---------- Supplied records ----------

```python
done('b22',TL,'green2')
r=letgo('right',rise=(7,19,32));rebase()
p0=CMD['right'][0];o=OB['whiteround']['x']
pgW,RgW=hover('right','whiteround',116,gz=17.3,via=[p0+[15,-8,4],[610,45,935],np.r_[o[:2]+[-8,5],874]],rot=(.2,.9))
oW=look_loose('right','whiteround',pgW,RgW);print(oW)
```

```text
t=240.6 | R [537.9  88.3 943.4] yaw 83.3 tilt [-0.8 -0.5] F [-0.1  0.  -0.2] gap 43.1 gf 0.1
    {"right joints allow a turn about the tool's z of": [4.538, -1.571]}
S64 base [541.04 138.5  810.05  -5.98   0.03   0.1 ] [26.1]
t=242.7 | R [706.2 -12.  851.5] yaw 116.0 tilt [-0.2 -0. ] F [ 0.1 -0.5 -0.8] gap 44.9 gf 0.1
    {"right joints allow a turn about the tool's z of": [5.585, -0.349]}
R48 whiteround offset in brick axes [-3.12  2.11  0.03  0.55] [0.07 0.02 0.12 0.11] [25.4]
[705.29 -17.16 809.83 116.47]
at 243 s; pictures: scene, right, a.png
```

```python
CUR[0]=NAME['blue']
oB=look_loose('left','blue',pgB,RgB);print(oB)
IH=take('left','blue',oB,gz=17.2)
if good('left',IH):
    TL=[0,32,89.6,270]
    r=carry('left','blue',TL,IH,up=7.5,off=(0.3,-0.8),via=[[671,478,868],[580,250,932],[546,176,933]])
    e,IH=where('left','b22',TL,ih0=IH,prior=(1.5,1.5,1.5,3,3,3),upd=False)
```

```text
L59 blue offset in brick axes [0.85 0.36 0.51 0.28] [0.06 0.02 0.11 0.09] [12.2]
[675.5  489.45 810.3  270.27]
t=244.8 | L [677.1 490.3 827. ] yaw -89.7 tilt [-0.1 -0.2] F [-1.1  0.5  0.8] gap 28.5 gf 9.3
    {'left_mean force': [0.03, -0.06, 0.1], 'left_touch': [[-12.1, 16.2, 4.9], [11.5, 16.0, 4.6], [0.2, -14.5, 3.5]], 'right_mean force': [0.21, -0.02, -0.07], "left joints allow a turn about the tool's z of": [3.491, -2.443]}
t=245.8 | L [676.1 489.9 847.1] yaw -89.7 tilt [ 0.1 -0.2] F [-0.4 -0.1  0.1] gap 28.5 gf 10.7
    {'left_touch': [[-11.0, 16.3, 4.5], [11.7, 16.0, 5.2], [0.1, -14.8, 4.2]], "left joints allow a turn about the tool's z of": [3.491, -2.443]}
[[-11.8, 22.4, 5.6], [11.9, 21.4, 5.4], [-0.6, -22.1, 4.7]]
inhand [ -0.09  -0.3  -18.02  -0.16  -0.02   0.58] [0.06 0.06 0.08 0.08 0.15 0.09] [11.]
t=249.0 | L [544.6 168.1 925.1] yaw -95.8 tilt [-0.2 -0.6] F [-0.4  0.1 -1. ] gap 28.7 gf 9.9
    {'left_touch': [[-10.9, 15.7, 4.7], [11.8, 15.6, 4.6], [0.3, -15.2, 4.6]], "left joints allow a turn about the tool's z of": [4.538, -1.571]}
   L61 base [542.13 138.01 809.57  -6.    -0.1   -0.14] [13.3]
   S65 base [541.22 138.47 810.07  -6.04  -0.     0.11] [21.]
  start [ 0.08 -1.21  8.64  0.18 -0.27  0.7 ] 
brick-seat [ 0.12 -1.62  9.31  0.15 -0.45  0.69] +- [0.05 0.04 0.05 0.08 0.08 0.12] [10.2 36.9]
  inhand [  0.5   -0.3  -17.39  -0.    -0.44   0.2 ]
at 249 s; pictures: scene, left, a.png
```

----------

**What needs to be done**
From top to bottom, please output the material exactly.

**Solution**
```python
done('b22',TL,'green2')
r=letgo('right',rise=(7,19,32));rebase()
p0=CMD['right'][0];o=OB['whiteround']['x']
pgW,RgW=hover('right','whiteround',116,gz=17.3,via=[p0+[15,-8,4],[610,45,935],np.r_[o[:2]+[-8,5],874]],rot=(.2,.9))
oW=look_loose('right','whiteround',pgW,RgW);print(oW)
```

```text
t=240.6 | R [537.9  88.3 943.4] yaw 83.3 tilt [-0.8 -0.5] F [-0.1  0.  -0.2] gap 43.1 gf 0.1
    {"right joints allow a turn about the tool's z of": [4.538, -1.571]}
S64 base [541.04 138.5  810.05  -5.98   0.03   0.1 ] [26.1]
t=242.7 | R [706.2 -12.  851.5] yaw 116.0 tilt [-0.2 -0. ] F [ 0.1 -0.5 -0.8] gap 44.9 gf 0.1
    {"right joints allow a turn about the tool's z of": [5.585, -0.349]}
R48 whiteround offset in brick axes [-3.12  2.11  0.03  0.55] [0.07 0.02 0.12 0.11] [25.4]
[705.29 -17.16 809.83 116.47]
at 243 s; pictures: scene, right, a.png
```

```python
CUR[0]=NAME['blue']
oB=look_loose('left','blue',pgB,RgB);print(oB)
IH=take('left','blue',oB,gz=17.2)
if good('left',IH):
    TL=[0,32,89.6,270]
    r=carry('left','blue',TL,IH,up=7.5,off=(0.3,-0.8),via=[[671,478,868],[580,250,932],[546,176,933]])
    e,IH=where('left','b22',TL,ih0=IH,prior=(1.5,1.5,1.5,3,3,3),upd=False)
```

```text
L59 blue offset in brick axes [0.85 0.36 0.51 0.28] [0.06 0.02 0.11 0.09] [12.2]
[675.5  489.45 810.3  270.27]
t=244.8 | L [677.1 490.3 827. ] yaw -89.7 tilt [-0.1 -0.2] F [-1.1  0.5  0.8] gap 28.5 gf 9.3
    {'left_mean force': [0.03, -0.06, 0.1], 'left_touch': [[-12.1, 16.2, 4.9], [11.5, 16.0, 4.6], [0.2, -14.5, 3.5]], 'right_mean force': [0.21, -0.02, -0.07], "left joints allow a turn about the tool's z of": [3.491, -2.443]}
t=245.8 | L [676.1 489.9 847.1] yaw -89.7 tilt [ 0.1 -0.2] F [-0.4 -0.1  0.1] gap 28.5 gf 10.7
    {'left_touch': [[-11.0, 16.3, 4.5], [11.7, 16.0, 5.2], [0.1, -14.8, 4.2]], "left joints allow a turn about the tool's z of": [3.491, -2.443]}
[[-11.8, 22.4, 5.6], [11.9, 21.4, 5.4], [-0.6, -22.1, 4.7]]
inhand [ -0.09  -0.3  -18.02  -0.16  -0.02   0.58] [0.06 0.06 0.08 0.08 0.15 0.09] [11.]
t=249.0 | L [544.6 168.1 925.1] yaw -95.8 tilt [-0.2 -0.6] F [-0.4  0.1 -1. ] gap 28.7 gf 9.9
    {'left_touch': [[-10.9, 15.7, 4.7], [11.8, 15.6, 4.6], [0.3, -15.2, 4.6]], "left joints allow a turn about the tool's z of": [4.538, -1.571]}
   L61 base [542.13 138.01 809.57  -6.    -0.1   -0.14] [13.3]
   S65 base [541.22 138.47 810.07  -6.04  -0.     0.11] [21.]
  start [ 0.08 -1.21  8.64  0.18 -0.27  0.7 ] 
brick-seat [ 0.12 -1.62  9.31  0.15 -0.45  0.69] +- [0.05 0.04 0.05 0.08 0.08 0.12] [10.2 36.9]
  inhand [  0.5   -0.3  -17.39  -0.    -0.44   0.2 ]
at 249 s; pictures: scene, left, a.png
```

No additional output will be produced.